À cette époque, Martin Hirsch occupait la fonction de président du mouvement : « Je n’ai pas le souvenir d’un rapport inquiétant sur Lescar-Pau », assure-t-il par courriel à Reporterre [1]. À la demande du médiatique haut fonctionnaire, un audit avait pourtant été réalisé. Il soulevait notamment, sans grands détails, une « absence de lieux ou d’espaces formalisés de contre-pouvoir » et des conditions de travail « difficiles ». (...)

Pour garantir le droit de Germain Sarhy à répondre à ces témoignages, je suis retourné au village pour le rencontrer, le 31 mai. Derrière son bureau en bois, au-dessus duquel trônait un portrait de Che Guevara, ce sexagénaire à la barbe blanche et aux lunettes rectangulaires semblait décontracté et cordial, jusqu’à l’évocation du prénom de Dino : « Ici, toute personne souffrante a la possibilité d’aller se faire soigner. C’est obligatoire. Moi le premier ! Regarde ce que j’ai là ! » bondit-il de sa chaise.

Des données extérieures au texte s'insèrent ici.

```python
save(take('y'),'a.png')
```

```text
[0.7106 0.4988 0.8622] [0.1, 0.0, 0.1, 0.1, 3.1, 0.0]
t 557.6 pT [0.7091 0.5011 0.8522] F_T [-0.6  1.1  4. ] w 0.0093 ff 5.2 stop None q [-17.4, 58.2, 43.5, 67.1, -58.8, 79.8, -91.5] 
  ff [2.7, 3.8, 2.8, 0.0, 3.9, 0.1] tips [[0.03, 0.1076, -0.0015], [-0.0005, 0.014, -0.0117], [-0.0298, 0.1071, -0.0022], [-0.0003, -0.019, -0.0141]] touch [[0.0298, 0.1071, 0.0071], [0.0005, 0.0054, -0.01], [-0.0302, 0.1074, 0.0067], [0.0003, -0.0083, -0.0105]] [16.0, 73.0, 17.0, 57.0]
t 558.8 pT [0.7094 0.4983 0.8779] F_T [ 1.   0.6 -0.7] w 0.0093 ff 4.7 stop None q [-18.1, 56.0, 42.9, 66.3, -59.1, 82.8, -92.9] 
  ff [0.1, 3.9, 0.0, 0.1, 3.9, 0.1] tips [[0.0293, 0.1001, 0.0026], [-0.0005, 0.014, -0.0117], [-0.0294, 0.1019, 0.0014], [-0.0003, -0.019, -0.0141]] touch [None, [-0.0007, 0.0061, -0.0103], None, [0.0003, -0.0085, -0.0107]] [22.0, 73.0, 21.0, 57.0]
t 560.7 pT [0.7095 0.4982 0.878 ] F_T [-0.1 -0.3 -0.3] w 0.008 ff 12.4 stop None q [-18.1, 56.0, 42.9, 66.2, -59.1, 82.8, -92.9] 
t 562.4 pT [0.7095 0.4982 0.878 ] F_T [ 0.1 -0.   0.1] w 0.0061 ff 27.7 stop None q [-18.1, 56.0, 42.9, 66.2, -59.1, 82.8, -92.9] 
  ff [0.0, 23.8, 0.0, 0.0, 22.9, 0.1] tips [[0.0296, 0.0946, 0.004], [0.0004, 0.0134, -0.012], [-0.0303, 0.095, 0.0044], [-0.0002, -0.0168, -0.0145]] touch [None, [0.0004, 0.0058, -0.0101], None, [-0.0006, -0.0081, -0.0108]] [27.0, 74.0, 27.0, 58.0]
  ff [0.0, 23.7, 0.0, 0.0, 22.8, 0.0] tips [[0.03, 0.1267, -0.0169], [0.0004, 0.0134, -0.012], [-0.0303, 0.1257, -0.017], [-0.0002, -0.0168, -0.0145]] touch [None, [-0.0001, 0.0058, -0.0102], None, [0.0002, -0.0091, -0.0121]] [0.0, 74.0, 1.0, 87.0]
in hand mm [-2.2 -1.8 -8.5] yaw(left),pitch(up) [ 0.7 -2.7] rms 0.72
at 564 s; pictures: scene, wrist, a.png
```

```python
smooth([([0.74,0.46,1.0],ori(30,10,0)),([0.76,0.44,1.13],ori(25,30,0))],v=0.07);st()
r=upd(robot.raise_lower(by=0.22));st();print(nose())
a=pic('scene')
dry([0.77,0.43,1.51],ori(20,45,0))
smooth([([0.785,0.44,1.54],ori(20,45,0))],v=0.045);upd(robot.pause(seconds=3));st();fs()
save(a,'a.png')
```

Penché sur la table, il ouvre en grand sa chemise à carreaux et dévoile une large cicatrice sur son torse ridé. « Viens pas me donner des leçons. Personne ne savait pour Dino, personne ! » (...)

Aux yeux du gérant, allocation rimerait avec assistanat. « Ici, les compagnons fatigués ou en situation de handicap sont piégés, m’explique un compagnon en manœuvrant son transpalette. Ils ont construit leur vie au village, ils y ont leur maison, leurs amis, leurs repères. Dehors, rien ne les attend. Or, s’ils acceptent une allocation, Germain les virera aussitôt. Alors, ils restent travailler… Jusqu’à l’épuisement. » (...)

Ces témoignages sont-ils déjà parvenus jusqu’aux oreilles du siège parisien, à l’autre bout de l’Hexagone ? Au téléphone, le directeur général d’Emmaüs France, Jean-François Maruszyczak, garantit que non : « La réalité, c’est qu’aujourd’hui, à l’heure où je vous parle, je n’ai aucune information ni aucun signalement, dit-il. Avant d’ajouter : Les communautés sont des associations indépendantes et ont une responsabilité légale autonome. […] Emmaüs France n’est ni la justice, ni la police, ni un hôpital. Quand il y a des éléments qui sont au-delà de nos compétences, on se tourne vers les personnes qualifiées. » (...)

je me souviens du témoignage de Violette, l’ancienne compagne interviewée la semaine précédant mon infiltration : « Un jour où je travaillais au bureau, disait-elle, un étranger s’est présenté en m’expliquant qu’il cherchait un logement pour sa femme, ses enfants et lui. Je lui ai demandé de patienter en attendant Germain. » En arrivant, ce dernier aurait alors répondu, sans s’arrêter devant l’homme, ni même l’écouter ou lui adresser un regard : « On n’a pas de place. »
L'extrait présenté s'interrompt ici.